Like at first, when your body is learning how these boob-things work, it is PAINFUL when your milk comes in!  Like a really prickly feeling, similar to that pins and needles feeling when your foot wakes up from being asleep. It would happen within a minute or so of the baby latching on, and sometimes it would just happen for no good reason. Just a bonus. This got better over time, and actually was never as intense with the subsequent baby. I felt like she never did latch as well, it always felt like I was ALMOST going to have that big milk let-down…but it just didn’t happen with her.

Also, it is apparently common for one boob to have a much better flow of milk than the other one. That was my right boob. Sammy would be nursing away, I’d feel that tingly let down….and then almost blast his poor face off with the resulting gush of milk. After I realized I was choking him, I learned to hold a cloth over myself until the spray tapered off.

Your boobs are ALIVE. I can’t even explain it, but as I sit here writing this….my body is not conscious of them at all. I don’t feel them just sitting there on my chest, unless I jump around or grab them. BUT, when you are breast feeding….those suckers are awake, alive, you feel them there…even when you are not nursing. And the longer you go without nursing…..the more you feel them. I would get to a point that I HAD to nurse, or pump just to be able to stand them! They were living entities growing from my chest, natures way of ensuring you keep paying attention to them.

Another secret? Seriously, probably the best sex of my life was during my nursing days. Why? Again, the mystery of live boobs. Your whole body just feels more alive, more sensitive, more responsive. If something felt good, everything felt good….. I don’t think it’s possible to get close to that feeling again. And no, I didn’t douse the room in mothers milk. They do not spray like fire hoses when stimulated….they can be controlled!
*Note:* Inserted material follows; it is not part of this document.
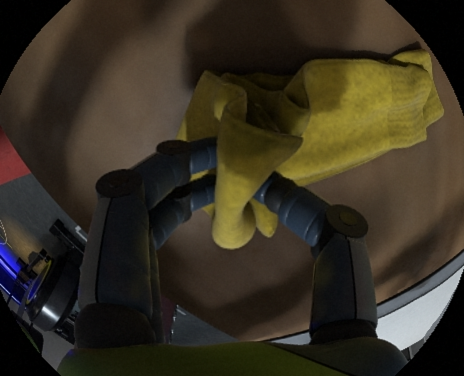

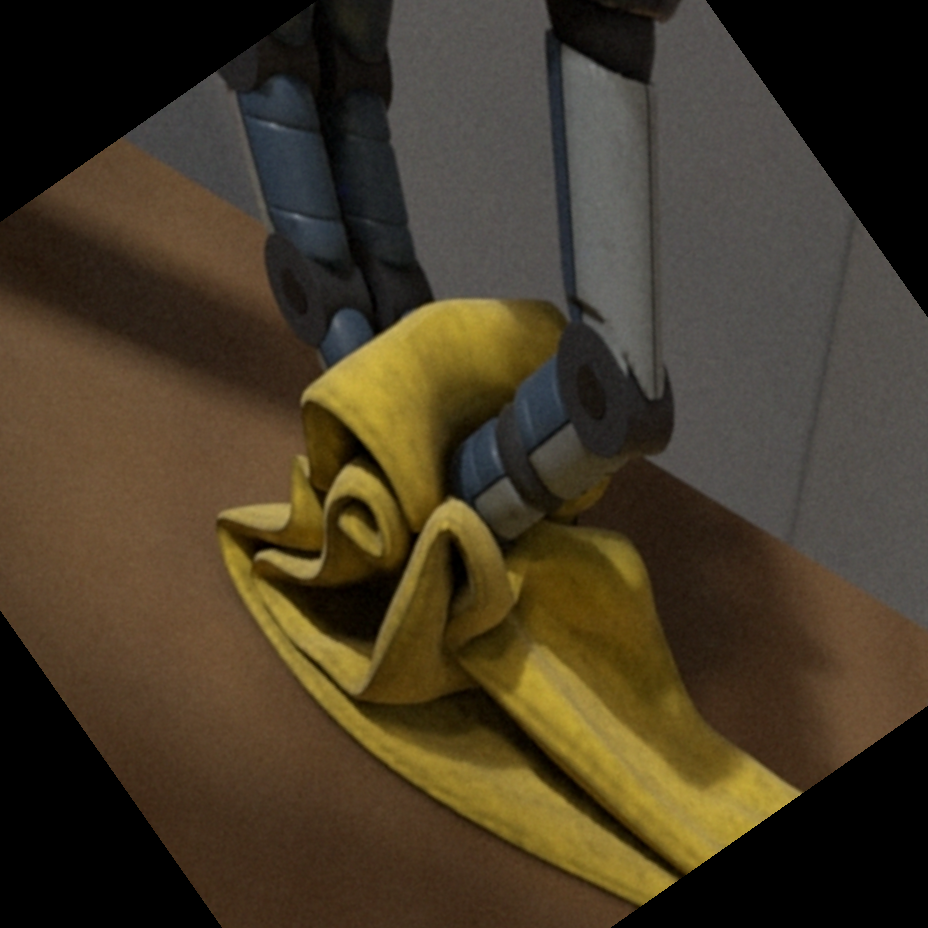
By the way. Breast milk tastes good. Is it weird that I know that? Of course I tasted it, I wanted to know what they were tasting. It’s kind of sweet, not disgusting at all. I can’t imagine any baby willingly drinking formula after getting breast milk first, especially if they’ve gotten it for many months.

I was at Target recently with my two little ones, the oldest saw the breast pump aisle. “Hey mom, remember when we got those for your boobs?” He used to want to pump with me, I would have to let him put the pump on his chest for a bit, then switch back to mine. It was adorable. Obviously, it was also memorable for him.
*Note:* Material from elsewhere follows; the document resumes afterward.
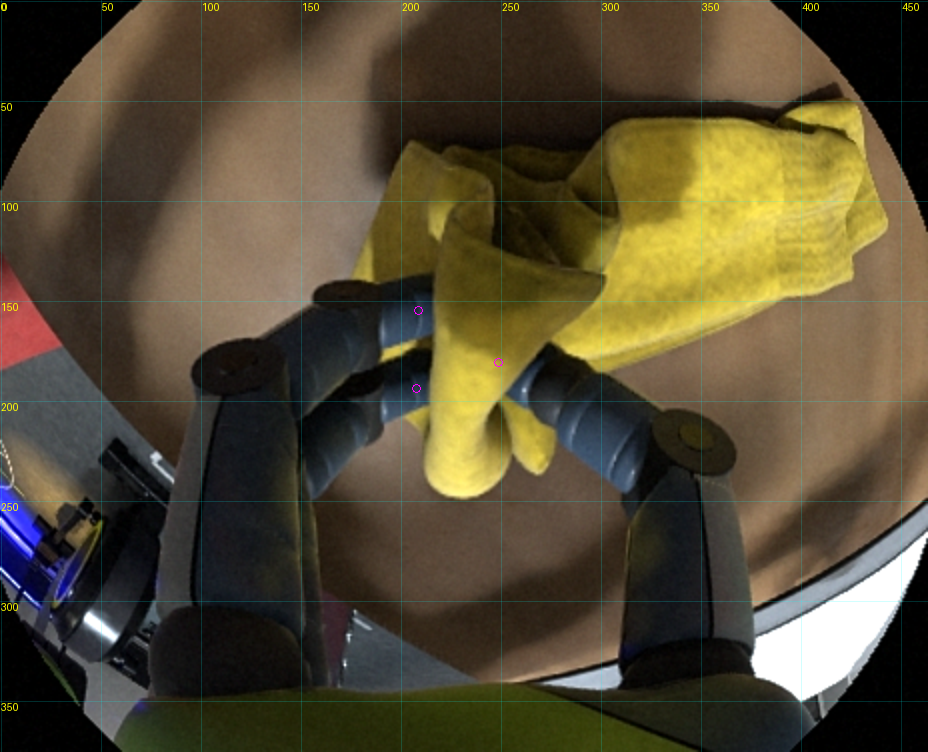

I look back on my experiences with nursing and pumping, how my first time around I was so modest, going to a separate room or keeping my shirt over everything I was doing…..trying to spare my older kids any embarrassment. By the second baby, I think the image of moms boobs was burned in everyone’s memories. I pumped all the time, and didn’t have time to care about privacy. I cut holes in my bra’s to wear the pump and keep my hands free. When nursing, I quickly learned how to do most things with a baby latched on, as long as I had one free hand, I was good to go.

I’m glad I breastfed. I’m sorry I didn’t try harder with my older kids, but I feel they are still ok, even if a few IQ points short of their full potential 🙂   I applaud the moms who are so much better at it than I was, who nurse longer and can actually relax enough to enjoy it. I always wished for ounce markings on my boobs, and worried incessantly that the baby might always be hungry ’cause who knew how much he was really getting??!

It is satisfying to know that you are keeping that baby alive, and thriving all by yourself…..and it is much easier to hold a baby to your chest in the middle of the night than to venture downstairs to heat up a bottle….but ultimately whatever works for you will work for your baby. My God, I thrived drinking formula in a haze of second hand smoke ’cause for some reason no one knew any better back then!

If you do nurse, you’ll see what I mean about the live boobs. Kind of cool, kind of freaky….. and if you choose to bind those suckers as soon as  you are home from the hospital, I won’t judge you.